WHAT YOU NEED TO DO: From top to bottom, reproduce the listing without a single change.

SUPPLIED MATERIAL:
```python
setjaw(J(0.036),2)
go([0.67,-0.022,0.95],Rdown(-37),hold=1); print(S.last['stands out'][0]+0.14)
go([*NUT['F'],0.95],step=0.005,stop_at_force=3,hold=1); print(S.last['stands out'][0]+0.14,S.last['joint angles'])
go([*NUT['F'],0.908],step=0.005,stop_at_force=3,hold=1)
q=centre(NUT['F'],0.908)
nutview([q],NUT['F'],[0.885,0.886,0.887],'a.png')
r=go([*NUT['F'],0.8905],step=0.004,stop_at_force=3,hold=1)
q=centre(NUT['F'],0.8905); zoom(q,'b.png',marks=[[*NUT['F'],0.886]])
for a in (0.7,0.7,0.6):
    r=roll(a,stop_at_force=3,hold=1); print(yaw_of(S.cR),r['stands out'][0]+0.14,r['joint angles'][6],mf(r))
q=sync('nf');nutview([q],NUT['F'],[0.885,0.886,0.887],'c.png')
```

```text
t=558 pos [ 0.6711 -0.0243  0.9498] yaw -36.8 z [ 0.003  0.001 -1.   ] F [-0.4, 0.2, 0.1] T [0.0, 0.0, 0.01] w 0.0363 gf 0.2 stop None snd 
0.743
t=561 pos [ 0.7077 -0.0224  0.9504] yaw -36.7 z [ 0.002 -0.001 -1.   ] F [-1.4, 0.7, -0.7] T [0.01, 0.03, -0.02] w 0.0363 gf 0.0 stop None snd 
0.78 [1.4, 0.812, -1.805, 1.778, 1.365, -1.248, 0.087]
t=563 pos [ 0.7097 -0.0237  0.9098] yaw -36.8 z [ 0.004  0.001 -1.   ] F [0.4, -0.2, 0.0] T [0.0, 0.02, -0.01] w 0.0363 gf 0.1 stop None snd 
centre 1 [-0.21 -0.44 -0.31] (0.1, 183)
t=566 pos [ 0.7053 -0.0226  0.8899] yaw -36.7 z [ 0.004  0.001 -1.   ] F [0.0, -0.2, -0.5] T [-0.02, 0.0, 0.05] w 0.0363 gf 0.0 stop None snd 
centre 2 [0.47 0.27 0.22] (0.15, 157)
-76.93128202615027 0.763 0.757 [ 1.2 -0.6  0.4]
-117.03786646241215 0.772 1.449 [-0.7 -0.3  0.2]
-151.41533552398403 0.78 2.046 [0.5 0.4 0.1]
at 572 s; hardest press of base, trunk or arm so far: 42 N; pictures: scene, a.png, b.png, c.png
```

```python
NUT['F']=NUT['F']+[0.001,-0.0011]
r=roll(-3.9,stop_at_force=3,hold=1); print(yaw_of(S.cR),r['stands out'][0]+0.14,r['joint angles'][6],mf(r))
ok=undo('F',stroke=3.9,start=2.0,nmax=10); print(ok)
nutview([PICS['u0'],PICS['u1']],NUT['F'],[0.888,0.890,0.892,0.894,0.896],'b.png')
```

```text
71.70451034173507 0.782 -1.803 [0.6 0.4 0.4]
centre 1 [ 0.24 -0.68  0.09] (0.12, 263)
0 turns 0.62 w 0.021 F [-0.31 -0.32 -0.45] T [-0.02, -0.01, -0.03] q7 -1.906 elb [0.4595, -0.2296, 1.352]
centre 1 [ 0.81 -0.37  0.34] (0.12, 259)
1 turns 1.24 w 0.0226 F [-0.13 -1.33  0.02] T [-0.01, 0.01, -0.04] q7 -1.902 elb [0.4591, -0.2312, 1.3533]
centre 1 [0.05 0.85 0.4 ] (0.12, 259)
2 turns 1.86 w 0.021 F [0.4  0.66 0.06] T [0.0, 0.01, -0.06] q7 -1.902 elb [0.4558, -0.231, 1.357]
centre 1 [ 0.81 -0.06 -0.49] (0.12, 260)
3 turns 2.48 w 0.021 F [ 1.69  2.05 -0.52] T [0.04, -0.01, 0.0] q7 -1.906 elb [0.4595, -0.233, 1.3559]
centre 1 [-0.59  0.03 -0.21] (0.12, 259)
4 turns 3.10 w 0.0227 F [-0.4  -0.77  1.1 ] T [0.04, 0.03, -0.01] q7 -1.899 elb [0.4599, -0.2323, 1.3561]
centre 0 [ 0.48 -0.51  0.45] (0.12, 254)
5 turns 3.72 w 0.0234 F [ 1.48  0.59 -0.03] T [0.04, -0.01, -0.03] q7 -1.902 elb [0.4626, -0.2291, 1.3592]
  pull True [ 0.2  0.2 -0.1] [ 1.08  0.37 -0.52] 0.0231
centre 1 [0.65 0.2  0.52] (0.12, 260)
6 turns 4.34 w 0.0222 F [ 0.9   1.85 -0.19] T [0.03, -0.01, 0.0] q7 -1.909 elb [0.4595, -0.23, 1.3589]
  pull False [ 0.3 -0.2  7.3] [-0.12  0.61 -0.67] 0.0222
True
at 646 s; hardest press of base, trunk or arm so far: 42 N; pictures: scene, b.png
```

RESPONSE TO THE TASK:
```python
setjaw(J(0.036),2)
go([0.67,-0.022,0.95],Rdown(-37),hold=1); print(S.last['stands out'][0]+0.14)
go([*NUT['F'],0.95],step=0.005,stop_at_force=3,hold=1); print(S.last['stands out'][0]+0.14,S.last['joint angles'])
go([*NUT['F'],0.908],step=0.005,stop_at_force=3,hold=1)
q=centre(NUT['F'],0.908)
nutview([q],NUT['F'],[0.885,0.886,0.887],'a.png')
r=go([*NUT['F'],0.8905],step=0.004,stop_at_force=3,hold=1)
q=centre(NUT['F'],0.8905); zoom(q,'b.png',marks=[[*NUT['F'],0.886]])
for a in (0.7,0.7,0.6):
    r=roll(a,stop_at_force=3,hold=1); print(yaw_of(S.cR),r['stands out'][0]+0.14,r['joint angles'][6],mf(r))
q=sync('nf');nutview([q],NUT['F'],[0.885,0.886,0.887],'c.png')
```

```text
t=558 pos [ 0.6711 -0.0243  0.9498] yaw -36.8 z [ 0.003  0.001 -1.   ] F [-0.4, 0.2, 0.1] T [0.0, 0.0, 0.01] w 0.0363 gf 0.2 stop None snd 
0.743
t=561 pos [ 0.7077 -0.0224  0.9504] yaw -36.7 z [ 0.002 -0.001 -1.   ] F [-1.4, 0.7, -0.7] T [0.01, 0.03, -0.02] w 0.0363 gf 0.0 stop None snd 
0.78 [1.4, 0.812, -1.805, 1.778, 1.365, -1.248, 0.087]
t=563 pos [ 0.7097 -0.0237  0.9098] yaw -36.8 z [ 0.004  0.001 -1.   ] F [0.4, -0.2, 0.0] T [0.0, 0.02, -0.01] w 0.0363 gf 0.1 stop None snd 
centre 1 [-0.21 -0.44 -0.31] (0.1, 183)
t=566 pos [ 0.7053 -0.0226  0.8899] yaw -36.7 z [ 0.004  0.001 -1.   ] F [0.0, -0.2, -0.5] T [-0.02, 0.0, 0.05] w 0.0363 gf 0.0 stop None snd 
centre 2 [0.47 0.27 0.22] (0.15, 157)
-76.93128202615027 0.763 0.757 [ 1.2 -0.6  0.4]
-117.03786646241215 0.772 1.449 [-0.7 -0.3  0.2]
-151.41533552398403 0.78 2.046 [0.5 0.4 0.1]
at 572 s; hardest press of base, trunk or arm so far: 42 N; pictures: scene, a.png, b.png, c.png
```

```python
NUT['F']=NUT['F']+[0.001,-0.0011]
r=roll(-3.9,stop_at_force=3,hold=1); print(yaw_of(S.cR),r['stands out'][0]+0.14,r['joint angles'][6],mf(r))
ok=undo('F',stroke=3.9,start=2.0,nmax=10); print(ok)
nutview([PICS['u0'],PICS['u1']],NUT['F'],[0.888,0.890,0.892,0.894,0.896],'b.png')
```

```text
71.70451034173507 0.782 -1.803 [0.6 0.4 0.4]
centre 1 [ 0.24 -0.68  0.09] (0.12, 263)
0 turns 0.62 w 0.021 F [-0.31 -0.32 -0.45] T [-0.02, -0.01, -0.03] q7 -1.906 elb [0.4595, -0.2296, 1.352]
centre 1 [ 0.81 -0.37  0.34] (0.12, 259)
1 turns 1.24 w 0.0226 F [-0.13 -1.33  0.02] T [-0.01, 0.01, -0.04] q7 -1.902 elb [0.4591, -0.2312, 1.3533]
centre 1 [0.05 0.85 0.4 ] (0.12, 259)
2 turns 1.86 w 0.021 F [0.4  0.66 0.06] T [0.0, 0.01, -0.06] q7 -1.902 elb [0.4558, -0.231, 1.357]
centre 1 [ 0.81 -0.06 -0.49] (0.12, 260)
3 turns 2.48 w 0.021 F [ 1.69  2.05 -0.52] T [0.04, -0.01, 0.0] q7 -1.906 elb [0.4595, -0.233, 1.3559]
centre 1 [-0.59  0.03 -0.21] (0.12, 259)
4 turns 3.10 w 0.0227 F [-0.4  -0.77  1.1 ] T [0.04, 0.03, -0.01] q7 -1.899 elb [0.4599, -0.2323, 1.3561]
centre 0 [ 0.48 -0.51  0.45] (0.12, 254)
5 turns 3.72 w 0.0234 F [ 1.48  0.59 -0.03] T [0.04, -0.01, -0.03] q7 -1.902 elb [0.4626, -0.2291, 1.3592]
  pull True [ 0.2  0.2 -0.1] [ 1.08  0.37 -0.52] 0.0231
centre 1 [0.65 0.2  0.52] (0.12, 260)
6 turns 4.34 w 0.0222 F [ 0.9   1.85 -0.19] T [0.03, -0.01, 0.0] q7 -1.909 elb [0.4595, -0.23, 1.3589]
  pull False [ 0.3 -0.2  7.3] [-0.12  0.61 -0.67] 0.0222
True
at 646 s; hardest press of base, trunk or arm so far: 42 N; pictures: scene, b.png
```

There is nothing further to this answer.